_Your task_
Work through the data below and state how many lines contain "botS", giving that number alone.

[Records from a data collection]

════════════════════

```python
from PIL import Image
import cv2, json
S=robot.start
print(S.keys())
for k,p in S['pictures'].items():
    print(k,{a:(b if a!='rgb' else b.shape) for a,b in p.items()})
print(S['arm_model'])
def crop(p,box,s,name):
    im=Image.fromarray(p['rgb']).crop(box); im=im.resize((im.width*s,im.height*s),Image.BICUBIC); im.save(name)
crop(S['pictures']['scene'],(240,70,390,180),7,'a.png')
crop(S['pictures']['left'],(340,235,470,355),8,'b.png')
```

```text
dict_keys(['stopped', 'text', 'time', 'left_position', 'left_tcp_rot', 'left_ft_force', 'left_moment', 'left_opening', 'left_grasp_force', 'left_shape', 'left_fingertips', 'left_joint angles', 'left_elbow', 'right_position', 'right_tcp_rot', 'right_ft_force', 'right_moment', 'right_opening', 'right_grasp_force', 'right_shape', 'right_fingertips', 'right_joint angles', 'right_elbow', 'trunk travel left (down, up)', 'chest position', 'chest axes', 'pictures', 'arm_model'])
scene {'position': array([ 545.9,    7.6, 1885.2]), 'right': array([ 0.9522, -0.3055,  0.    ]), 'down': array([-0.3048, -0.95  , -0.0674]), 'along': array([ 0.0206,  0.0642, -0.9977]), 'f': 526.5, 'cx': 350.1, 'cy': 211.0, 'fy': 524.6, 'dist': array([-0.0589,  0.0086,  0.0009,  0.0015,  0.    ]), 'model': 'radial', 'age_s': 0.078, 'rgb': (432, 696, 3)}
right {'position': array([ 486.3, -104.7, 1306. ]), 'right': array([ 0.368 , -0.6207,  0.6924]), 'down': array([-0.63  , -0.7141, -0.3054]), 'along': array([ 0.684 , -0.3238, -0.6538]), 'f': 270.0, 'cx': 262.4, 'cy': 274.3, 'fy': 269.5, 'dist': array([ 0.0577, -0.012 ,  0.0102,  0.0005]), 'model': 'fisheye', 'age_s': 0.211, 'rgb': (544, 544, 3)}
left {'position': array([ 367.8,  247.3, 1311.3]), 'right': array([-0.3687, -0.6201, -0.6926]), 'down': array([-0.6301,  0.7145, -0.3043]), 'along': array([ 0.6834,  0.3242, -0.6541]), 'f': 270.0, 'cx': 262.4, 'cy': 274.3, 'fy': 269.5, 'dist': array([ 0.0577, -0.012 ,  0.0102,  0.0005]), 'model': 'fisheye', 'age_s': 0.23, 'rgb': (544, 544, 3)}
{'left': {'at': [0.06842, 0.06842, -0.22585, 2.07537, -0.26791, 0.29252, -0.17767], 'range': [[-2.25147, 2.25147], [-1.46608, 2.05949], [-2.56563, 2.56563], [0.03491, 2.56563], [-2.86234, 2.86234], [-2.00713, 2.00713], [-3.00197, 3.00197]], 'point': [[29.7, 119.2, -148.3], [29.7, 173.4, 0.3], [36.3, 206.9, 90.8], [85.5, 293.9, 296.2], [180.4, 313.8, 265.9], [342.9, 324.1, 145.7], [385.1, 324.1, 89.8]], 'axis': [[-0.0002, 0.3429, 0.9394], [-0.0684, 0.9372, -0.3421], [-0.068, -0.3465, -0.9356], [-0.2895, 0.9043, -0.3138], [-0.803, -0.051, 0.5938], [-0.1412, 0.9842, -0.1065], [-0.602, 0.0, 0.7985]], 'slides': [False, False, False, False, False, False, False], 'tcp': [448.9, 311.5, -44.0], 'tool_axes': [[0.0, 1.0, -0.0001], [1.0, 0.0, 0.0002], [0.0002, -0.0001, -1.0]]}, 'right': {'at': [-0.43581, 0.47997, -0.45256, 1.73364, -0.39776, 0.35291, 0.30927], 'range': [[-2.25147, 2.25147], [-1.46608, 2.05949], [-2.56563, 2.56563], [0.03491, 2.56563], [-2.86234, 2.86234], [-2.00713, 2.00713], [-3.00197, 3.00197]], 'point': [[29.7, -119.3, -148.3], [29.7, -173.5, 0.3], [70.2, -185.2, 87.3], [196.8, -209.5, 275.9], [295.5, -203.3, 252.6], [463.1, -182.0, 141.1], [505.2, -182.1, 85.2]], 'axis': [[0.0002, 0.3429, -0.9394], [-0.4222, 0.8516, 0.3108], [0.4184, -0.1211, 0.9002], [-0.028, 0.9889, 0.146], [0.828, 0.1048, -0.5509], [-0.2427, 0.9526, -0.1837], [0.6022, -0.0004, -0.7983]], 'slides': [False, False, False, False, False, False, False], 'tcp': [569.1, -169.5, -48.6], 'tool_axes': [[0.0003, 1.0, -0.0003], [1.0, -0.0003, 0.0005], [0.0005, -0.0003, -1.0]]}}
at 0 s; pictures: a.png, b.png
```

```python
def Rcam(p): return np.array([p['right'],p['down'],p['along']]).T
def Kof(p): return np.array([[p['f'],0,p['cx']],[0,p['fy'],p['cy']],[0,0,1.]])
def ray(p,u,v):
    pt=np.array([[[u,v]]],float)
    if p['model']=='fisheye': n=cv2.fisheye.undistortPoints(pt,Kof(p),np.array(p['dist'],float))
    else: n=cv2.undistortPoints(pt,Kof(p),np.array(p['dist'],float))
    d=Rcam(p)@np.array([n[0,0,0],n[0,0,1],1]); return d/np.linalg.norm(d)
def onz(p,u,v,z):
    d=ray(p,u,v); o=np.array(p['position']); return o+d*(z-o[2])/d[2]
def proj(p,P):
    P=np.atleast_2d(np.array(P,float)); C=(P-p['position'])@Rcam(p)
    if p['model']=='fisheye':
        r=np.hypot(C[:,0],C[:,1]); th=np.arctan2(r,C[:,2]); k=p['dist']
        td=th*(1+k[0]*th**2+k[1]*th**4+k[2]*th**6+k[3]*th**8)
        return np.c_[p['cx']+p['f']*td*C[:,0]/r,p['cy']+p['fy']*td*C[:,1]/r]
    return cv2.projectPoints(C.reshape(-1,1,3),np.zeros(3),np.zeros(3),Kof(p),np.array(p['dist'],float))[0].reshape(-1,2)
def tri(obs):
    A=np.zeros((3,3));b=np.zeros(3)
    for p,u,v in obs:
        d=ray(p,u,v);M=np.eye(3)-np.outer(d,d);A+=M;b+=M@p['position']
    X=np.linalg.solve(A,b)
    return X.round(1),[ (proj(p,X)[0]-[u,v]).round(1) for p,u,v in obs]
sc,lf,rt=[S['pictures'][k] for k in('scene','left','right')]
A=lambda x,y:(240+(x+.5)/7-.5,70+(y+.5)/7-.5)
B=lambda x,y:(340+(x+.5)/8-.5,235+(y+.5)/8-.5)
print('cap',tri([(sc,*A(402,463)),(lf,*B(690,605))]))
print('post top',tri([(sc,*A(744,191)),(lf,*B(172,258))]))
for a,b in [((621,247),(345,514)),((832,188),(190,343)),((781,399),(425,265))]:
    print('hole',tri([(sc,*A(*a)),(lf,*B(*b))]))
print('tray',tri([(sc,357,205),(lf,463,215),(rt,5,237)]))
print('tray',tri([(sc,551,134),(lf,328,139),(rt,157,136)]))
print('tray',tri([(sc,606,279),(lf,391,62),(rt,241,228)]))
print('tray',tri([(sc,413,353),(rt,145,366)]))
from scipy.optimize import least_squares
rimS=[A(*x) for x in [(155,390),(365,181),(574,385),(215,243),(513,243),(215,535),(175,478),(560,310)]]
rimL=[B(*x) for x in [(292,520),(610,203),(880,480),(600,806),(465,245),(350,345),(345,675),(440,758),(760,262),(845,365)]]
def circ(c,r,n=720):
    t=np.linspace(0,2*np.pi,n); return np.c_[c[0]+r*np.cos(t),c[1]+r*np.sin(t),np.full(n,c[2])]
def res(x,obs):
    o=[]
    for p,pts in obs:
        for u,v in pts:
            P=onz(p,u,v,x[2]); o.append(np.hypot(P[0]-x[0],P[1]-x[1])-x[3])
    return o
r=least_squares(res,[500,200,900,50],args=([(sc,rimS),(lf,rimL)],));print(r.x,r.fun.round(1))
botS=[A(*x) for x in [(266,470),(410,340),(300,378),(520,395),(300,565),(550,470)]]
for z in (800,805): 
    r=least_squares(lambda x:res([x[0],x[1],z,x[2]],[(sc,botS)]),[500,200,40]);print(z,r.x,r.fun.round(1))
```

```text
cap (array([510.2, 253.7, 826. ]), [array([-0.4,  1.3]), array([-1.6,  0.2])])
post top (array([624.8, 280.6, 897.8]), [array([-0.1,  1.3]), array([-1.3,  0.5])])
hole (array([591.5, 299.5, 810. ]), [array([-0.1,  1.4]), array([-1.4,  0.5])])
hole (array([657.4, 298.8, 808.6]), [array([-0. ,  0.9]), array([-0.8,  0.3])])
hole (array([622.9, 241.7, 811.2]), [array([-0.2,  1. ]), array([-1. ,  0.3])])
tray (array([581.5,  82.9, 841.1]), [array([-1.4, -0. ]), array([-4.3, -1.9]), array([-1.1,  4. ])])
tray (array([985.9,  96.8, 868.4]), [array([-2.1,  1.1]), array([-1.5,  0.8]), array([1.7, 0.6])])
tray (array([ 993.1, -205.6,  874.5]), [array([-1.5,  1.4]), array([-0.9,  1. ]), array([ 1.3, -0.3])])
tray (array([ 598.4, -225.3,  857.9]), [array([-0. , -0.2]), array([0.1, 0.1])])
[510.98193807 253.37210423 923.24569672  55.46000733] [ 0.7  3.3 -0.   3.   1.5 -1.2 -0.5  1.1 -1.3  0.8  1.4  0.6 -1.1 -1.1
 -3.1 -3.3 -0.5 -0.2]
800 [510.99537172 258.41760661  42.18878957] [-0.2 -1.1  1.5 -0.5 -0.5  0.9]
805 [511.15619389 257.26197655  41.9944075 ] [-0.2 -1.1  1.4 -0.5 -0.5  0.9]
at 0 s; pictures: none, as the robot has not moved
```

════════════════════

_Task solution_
2